Richard Caton (1842, Bradford – 1926), of Liverpool, England, was a British physician, physiologist and Lord Mayor of Liverpool who was crucial in discovering the electrical nature of the brain and laid the groundwork for Hans Berger to discover alpha wave activity in the human brain.

== Early life and education ==
Richard Caton was born in Bradford, son of Richard Caton M.D. and Mary Fawcett. He had a younger sister, Sarah (1846–1872). His father gave up his medical practice through ill health and moved to Scarborough where he died. Following this, the family returned to his mother's former home of Halifax. Caton became a boarder at Scarborough Grammar School where he developed a life-long love of the classics, reflected in later life when he wrote a number of papers on Ancient Greek medicine. Leaving school at sixteen, he worked in the Halifax and Huddersfield Bank but had to leave due to ill health. The medical treatment he received sparked an interest in practising medicine himself. In 1863 after receiving a small legacy from an aunt, he and his mother were able to move to Scotland where he attended Edinburgh Medical School qualifying MB in 1867, FRCP in 1868, and MD in 1870.

== Physician ==
After graduating, Caton was resident at the Edinburgh Royal Infirmary and the Royal Hospital for Sick Children, Edinburgh. He moved to Liverpool in 1868 and became assistant physician to The Liverpool Infirmary for Children. He was physician to the Northern Hospital, Liverpool from 1876 to 1886, and physician to the Liverpool Royal Infirmary from 1886 to 1902, where he became consulting physician upon his retirement. He was Vice-Chairman of the Liverpool School of Tropical Medicine from its foundation in 1899.

== Medical educator ==
=== Royal Infirmary School of Medicine (1869–1881) ===
In 1869 Dr Richard Caton was Demonstrator in Comparative Anatomy at the Liverpool Royal Infirmary School of Medicine which at the time allowed degrees to be taken at University of London. He became part-time Demonstrator in Physiology in 1871. He played a crucial part in the expansion of the medical school, which included a physiology laboratory opened in 1873. At an introductory address to medical students that year he reported that "it may now fairly be said that for its size there is no school in the country more fully equipped for the work of medical teaching, in all its scientific and practical departments."
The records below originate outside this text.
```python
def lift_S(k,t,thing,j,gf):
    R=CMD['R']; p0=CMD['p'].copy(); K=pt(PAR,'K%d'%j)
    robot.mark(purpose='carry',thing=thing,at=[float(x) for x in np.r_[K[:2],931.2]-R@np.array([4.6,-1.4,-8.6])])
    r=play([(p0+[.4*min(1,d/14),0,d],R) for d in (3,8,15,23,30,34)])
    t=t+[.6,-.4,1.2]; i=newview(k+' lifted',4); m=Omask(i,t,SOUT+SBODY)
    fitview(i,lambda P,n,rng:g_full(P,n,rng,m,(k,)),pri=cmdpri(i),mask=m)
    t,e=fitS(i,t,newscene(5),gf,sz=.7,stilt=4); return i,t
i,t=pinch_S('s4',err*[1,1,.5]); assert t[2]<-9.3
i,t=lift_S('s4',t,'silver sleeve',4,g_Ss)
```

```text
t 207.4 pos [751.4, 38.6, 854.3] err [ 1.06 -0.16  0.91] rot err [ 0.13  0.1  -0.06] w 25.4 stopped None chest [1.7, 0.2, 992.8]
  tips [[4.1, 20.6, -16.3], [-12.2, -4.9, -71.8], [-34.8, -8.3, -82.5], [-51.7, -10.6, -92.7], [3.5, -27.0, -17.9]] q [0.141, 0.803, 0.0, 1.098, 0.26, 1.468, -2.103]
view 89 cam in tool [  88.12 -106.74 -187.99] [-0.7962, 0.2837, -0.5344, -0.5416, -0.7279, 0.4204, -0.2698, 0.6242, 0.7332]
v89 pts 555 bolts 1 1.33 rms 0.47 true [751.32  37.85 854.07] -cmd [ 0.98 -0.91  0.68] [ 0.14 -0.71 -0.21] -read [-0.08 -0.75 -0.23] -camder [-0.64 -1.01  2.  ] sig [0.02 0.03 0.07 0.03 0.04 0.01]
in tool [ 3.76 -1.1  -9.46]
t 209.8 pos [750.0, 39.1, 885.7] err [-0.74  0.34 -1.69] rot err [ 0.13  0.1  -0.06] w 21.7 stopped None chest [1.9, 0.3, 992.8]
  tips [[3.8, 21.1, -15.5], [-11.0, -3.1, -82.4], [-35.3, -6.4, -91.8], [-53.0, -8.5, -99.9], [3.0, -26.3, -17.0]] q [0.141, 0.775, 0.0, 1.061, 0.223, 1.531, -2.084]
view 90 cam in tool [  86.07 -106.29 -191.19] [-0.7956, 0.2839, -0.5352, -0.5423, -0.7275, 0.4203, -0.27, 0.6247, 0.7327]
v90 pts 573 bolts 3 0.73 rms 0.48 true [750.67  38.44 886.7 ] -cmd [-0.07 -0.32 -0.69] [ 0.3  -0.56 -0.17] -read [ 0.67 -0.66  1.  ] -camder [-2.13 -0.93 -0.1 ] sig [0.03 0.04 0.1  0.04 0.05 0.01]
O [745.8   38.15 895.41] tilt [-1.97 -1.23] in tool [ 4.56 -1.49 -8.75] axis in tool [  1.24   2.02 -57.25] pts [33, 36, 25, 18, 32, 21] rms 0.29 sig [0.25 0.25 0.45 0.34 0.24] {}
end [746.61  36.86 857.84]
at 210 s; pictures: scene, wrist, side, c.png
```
=== University College (1882–1902) ===

Dr Richard Caton played a key role in establishing higher education in Liverpool. In November 1877, a joint meeting was held between the Liverpool Association for the Promotion of Higher Education and the Council of the School of Medicine to look to establishing a University in Liverpool. That same year, Experimental physics was included in the syllabus for London University degrees, which Liverpool could not provide. Thus, University College Liverpool was established by Royal charter in 1881. The Royal Infirmary School of Medicine initially kept its independence, but in 1884 became the Faculty of medicine when University College was affiliated to Victoria University, along with Owen's College, Manchester and Yorkshire College, Leeds. Victoria University had the power to award medical degrees with its own syllabus requirements.

Caton worked as part-time Professor of Physiology from 1882 to 1891. When George Holt, the shipping line owner, endowed the Chair of Physiology at University College Liverpool in 1891 as a full-time appointment, Caton resigned in favour of Francis Gotch (1853–1913) who was succeeded in 1895 by Charles Scott Sherrington (1857–1952). An appeal for funds in 1887, which included £50 from Caton, allowed the construction of the Victoria Building in 1892 on the site of the former lunatic asylum on Brownlow Hill.

=== University of Liverpool (1903–1924) ===

Dr Richard Caton was on the Court of Governors of the University from the start. He and others lobbied hard for an independent University of Liverpool which was achieved in 1903. Manchester and Leeds followed in 1904. In 1903, women were also granted the opportunity to be awarded degrees.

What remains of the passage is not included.